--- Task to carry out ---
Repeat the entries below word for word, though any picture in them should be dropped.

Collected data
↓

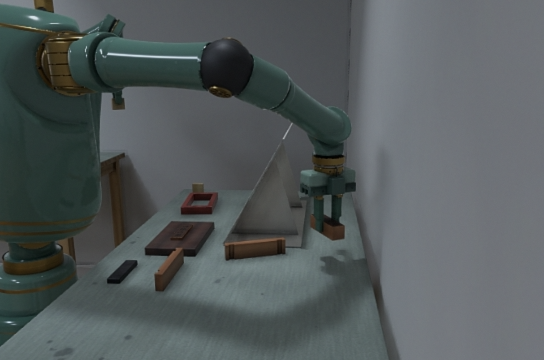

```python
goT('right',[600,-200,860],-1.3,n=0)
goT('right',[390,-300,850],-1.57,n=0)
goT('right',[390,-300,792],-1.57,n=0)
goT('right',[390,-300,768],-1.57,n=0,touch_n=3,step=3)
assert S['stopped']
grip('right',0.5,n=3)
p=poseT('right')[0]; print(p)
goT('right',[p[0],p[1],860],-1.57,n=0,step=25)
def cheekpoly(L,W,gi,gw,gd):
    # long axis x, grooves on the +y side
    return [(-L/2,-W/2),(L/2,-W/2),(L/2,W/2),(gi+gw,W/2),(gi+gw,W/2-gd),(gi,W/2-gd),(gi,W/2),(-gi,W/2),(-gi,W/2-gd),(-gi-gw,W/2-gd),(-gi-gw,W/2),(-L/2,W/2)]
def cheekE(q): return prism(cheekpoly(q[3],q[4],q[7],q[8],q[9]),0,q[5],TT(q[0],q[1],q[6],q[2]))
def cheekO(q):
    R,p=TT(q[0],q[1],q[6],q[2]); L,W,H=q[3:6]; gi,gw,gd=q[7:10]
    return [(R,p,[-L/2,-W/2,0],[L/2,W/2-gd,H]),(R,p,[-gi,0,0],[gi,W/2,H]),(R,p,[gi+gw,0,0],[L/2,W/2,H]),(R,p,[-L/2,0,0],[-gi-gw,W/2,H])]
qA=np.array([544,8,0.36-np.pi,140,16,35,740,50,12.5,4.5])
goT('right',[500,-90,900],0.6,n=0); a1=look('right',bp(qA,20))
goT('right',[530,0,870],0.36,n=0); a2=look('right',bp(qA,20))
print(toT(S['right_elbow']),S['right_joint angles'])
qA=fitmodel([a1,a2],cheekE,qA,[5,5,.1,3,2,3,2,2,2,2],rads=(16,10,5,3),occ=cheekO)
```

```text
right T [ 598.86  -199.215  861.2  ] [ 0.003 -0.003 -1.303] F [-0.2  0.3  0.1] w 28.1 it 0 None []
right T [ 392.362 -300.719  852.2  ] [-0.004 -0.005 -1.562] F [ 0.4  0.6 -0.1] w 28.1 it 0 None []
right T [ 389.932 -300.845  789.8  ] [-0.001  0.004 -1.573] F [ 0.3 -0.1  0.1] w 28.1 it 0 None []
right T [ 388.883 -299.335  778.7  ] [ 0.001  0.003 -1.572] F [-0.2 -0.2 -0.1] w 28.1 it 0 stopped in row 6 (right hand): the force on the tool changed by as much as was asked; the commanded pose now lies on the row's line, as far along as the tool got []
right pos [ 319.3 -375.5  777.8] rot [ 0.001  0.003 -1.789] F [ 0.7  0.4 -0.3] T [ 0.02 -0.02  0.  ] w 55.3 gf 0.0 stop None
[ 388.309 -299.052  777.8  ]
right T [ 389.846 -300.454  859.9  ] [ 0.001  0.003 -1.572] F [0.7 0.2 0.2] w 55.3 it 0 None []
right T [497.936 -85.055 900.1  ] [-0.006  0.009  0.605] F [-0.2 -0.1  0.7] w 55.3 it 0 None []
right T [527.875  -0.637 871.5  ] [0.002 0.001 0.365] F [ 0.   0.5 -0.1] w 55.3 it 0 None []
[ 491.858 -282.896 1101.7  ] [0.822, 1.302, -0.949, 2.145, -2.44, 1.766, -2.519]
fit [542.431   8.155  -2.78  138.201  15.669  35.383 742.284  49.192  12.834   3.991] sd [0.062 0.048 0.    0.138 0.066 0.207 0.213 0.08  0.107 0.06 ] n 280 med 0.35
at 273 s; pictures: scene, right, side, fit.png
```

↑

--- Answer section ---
```python
goT('right',[600,-200,860],-1.3,n=0)
goT('right',[390,-300,850],-1.57,n=0)
goT('right',[390,-300,792],-1.57,n=0)
goT('right',[390,-300,768],-1.57,n=0,touch_n=3,step=3)
assert S['stopped']
grip('right',0.5,n=3)
p=poseT('right')[0]; print(p)
goT('right',[p[0],p[1],860],-1.57,n=0,step=25)
def cheekpoly(L,W,gi,gw,gd):
    # long axis x, grooves on the +y side
    return [(-L/2,-W/2),(L/2,-W/2),(L/2,W/2),(gi+gw,W/2),(gi+gw,W/2-gd),(gi,W/2-gd),(gi,W/2),(-gi,W/2),(-gi,W/2-gd),(-gi-gw,W/2-gd),(-gi-gw,W/2),(-L/2,W/2)]
def cheekE(q): return prism(cheekpoly(q[3],q[4],q[7],q[8],q[9]),0,q[5],TT(q[0],q[1],q[6],q[2]))
def cheekO(q):
    R,p=TT(q[0],q[1],q[6],q[2]); L,W,H=q[3:6]; gi,gw,gd=q[7:10]
    return [(R,p,[-L/2,-W/2,0],[L/2,W/2-gd,H]),(R,p,[-gi,0,0],[gi,W/2,H]),(R,p,[gi+gw,0,0],[L/2,W/2,H]),(R,p,[-L/2,0,0],[-gi-gw,W/2,H])]
qA=np.array([544,8,0.36-np.pi,140,16,35,740,50,12.5,4.5])
goT('right',[500,-90,900],0.6,n=0); a1=look('right',bp(qA,20))
goT('right',[530,0,870],0.36,n=0); a2=look('right',bp(qA,20))
print(toT(S['right_elbow']),S['right_joint angles'])
qA=fitmodel([a1,a2],cheekE,qA,[5,5,.1,3,2,3,2,2,2,2],rads=(16,10,5,3),occ=cheekO)
```

```text
right T [ 598.86  -199.215  861.2  ] [ 0.003 -0.003 -1.303] F [-0.2  0.3  0.1] w 28.1 it 0 None []
right T [ 392.362 -300.719  852.2  ] [-0.004 -0.005 -1.562] F [ 0.4  0.6 -0.1] w 28.1 it 0 None []
right T [ 389.932 -300.845  789.8  ] [-0.001  0.004 -1.573] F [ 0.3 -0.1  0.1] w 28.1 it 0 None []
right T [ 388.883 -299.335  778.7  ] [ 0.001  0.003 -1.572] F [-0.2 -0.2 -0.1] w 28.1 it 0 stopped in row 6 (right hand): the force on the tool changed by as much as was asked; the commanded pose now lies on the row's line, as far along as the tool got []
right pos [ 319.3 -375.5  777.8] rot [ 0.001  0.003 -1.789] F [ 0.7  0.4 -0.3] T [ 0.02 -0.02  0.  ] w 55.3 gf 0.0 stop None
[ 388.309 -299.052  777.8  ]
right T [ 389.846 -300.454  859.9  ] [ 0.001  0.003 -1.572] F [0.7 0.2 0.2] w 55.3 it 0 None []
right T [497.936 -85.055 900.1  ] [-0.006  0.009  0.605] F [-0.2 -0.1  0.7] w 55.3 it 0 None []
right T [527.875  -0.637 871.5  ] [0.002 0.001 0.365] F [ 0.   0.5 -0.1] w 55.3 it 0 None []
[ 491.858 -282.896 1101.7  ] [0.822, 1.302, -0.949, 2.145, -2.44, 1.766, -2.519]
fit [542.431   8.155  -2.78  138.201  15.669  35.383 742.284  49.192  12.834   3.991] sd [0.062 0.048 0.    0.138 0.066 0.207 0.213 0.08  0.107 0.06 ] n 280 med 0.35
at 273 s; pictures: scene, right, side, fit.png
```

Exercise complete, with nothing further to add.